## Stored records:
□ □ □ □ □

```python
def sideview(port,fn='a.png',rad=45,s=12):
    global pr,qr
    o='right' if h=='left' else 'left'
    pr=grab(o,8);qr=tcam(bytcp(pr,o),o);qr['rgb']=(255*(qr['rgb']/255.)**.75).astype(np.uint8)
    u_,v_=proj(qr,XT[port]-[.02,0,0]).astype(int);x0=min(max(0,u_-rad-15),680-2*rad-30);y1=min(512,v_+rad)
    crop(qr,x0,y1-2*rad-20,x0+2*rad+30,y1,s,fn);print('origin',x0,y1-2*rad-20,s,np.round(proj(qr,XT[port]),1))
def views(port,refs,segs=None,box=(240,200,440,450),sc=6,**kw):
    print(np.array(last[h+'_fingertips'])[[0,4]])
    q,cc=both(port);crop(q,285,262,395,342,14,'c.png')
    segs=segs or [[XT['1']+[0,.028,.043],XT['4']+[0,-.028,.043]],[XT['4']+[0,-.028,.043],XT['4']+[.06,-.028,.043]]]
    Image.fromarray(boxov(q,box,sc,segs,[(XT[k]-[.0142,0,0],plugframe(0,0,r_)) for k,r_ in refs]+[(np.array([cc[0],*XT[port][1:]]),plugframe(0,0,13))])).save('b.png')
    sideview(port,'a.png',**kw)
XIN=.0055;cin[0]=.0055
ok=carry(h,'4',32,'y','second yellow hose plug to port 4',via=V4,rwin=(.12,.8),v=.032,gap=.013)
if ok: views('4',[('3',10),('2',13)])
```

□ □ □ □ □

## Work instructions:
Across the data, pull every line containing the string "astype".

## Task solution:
    pr=grab(o,8);qr=tcam(bytcp(pr,o),o);qr['rgb']=(255*(qr['rgb']/255.)**.75).astype(np.uint8)
    u_,v_=proj(qr,XT[port]-[.02,0,0]).astype(int);x0=min(max(0,u_-rad-15),680-2*rad-30);y1=min(512,v_+rad)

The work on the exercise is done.